One more consensus came out of the workshop: it’s great if a zoo website *looks good.*  There are some very talented designers working at the Zooniverse, who can help turn your ideas into reality. Keep them coming in the comments!

 

 

The first LensZoo project preview: beat the robots of the CFHT Legacy Survey!

Anupreeta More, Surhud More and Phil Marshall

Gravitational lensing is a spectacular phenomenon found in the Universe.  Predicted by Fritz Zwicky in the 1930’s, galaxies and clusters of galaxies acting as lenses are not just beautiful to look at but they also have plethora of applications, including revealing the whereabouts of the elusive Dark Matter. Gravitational lenses are rare objects since we require the foreground and background galaxies to be aligned on the sky to within a few thousandths of a degree.

Over the coming decade, larger and larger imaging surveys will map out ever wider and deeper regions of the Universe. This means we should be able to find more gravitational lenses, but it also means that we will have increasing amounts of data to inspect in order to find them. As a result, we would like to automate the process of finding gravitational lens systems from these vast treasure troves of data. However, as you know, discovering gravitational lens systems requires some skill, and the lens candidates need to satisfy a varied set of criteria before they can be tagged as promising lens systems. Our brains are more suited to carry out such tasks than are simple computer algorithms, so it makes sense for humans to look at the candidates that the robots flag as interesting. However, so far, astronomers have had difficulties in building robots that are capable of finding all the different kinds of lens systems that are potentially interesting. This is partly because we have not yet discovered very many lenses, nor exhaustively cataloged all the things that look like lenses but are not lenses in reality. To understand how to make the robots work better, we need to jump in to the data alongside them!

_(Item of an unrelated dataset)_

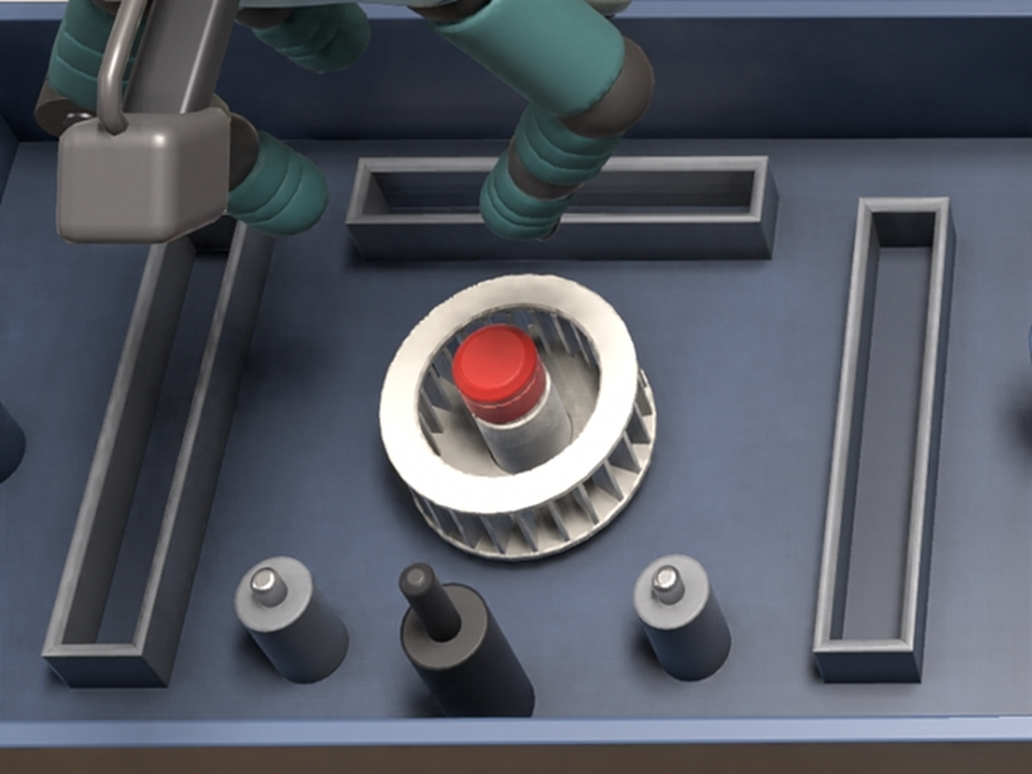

Our first project in the Lens Zoo is going to be a slightly unusual one, in that it’s focus will be on beating a lens finding robot, rather than checking through its outputs. We are going to use the optical and infrared data from the Canada-France-Hawaii Telescope Legacy Survey (CFHTLS) for this project. With the help of computer algorithms called “ArcFinder” and “RingFinder”, we have found a sample of lens candidates from the CFHTLS – but we know that these algorithms don’t do a very complete job. Opportunity knocks!  We would like the citizen scientists of the Lens Zoo to help us search the images of the CFHTLS to discover a variety of lenses which were missed by our robots.

The CFHTLS spans an area of about 170 square degrees of sky. It’s images are both higher resolution than those of the SDSS, with median seeing in the i’ band of around 0.7 arcsec, and deeper (i’ < 24.5 magnitudes) – which means that more gravitational lenses should be visible per square degree. The picture on the left shows a lens from CFHTLS that the ArcFinder did spot, a small galaxy group that is lensing a background star-forming blue galaxy. On the right is the SDSS image of this system, to show you the difference in image quality.

     

 

 

 

 

 

 

We have two goals for this project. First, we want to find all the gravitational lenses that the aforementioned algorithms missed – perhaps because the sources are quasars, or distant red galaxies, or because the lenses are complex, or confusing. Second, we want to catalog all the objects that look like lenses, but are not: these “false positives” will make an important training set for us to test our improved robots on.  This will be the first time that this survey’s images will have been exhaustively inspected – so there are bound to be some surprises!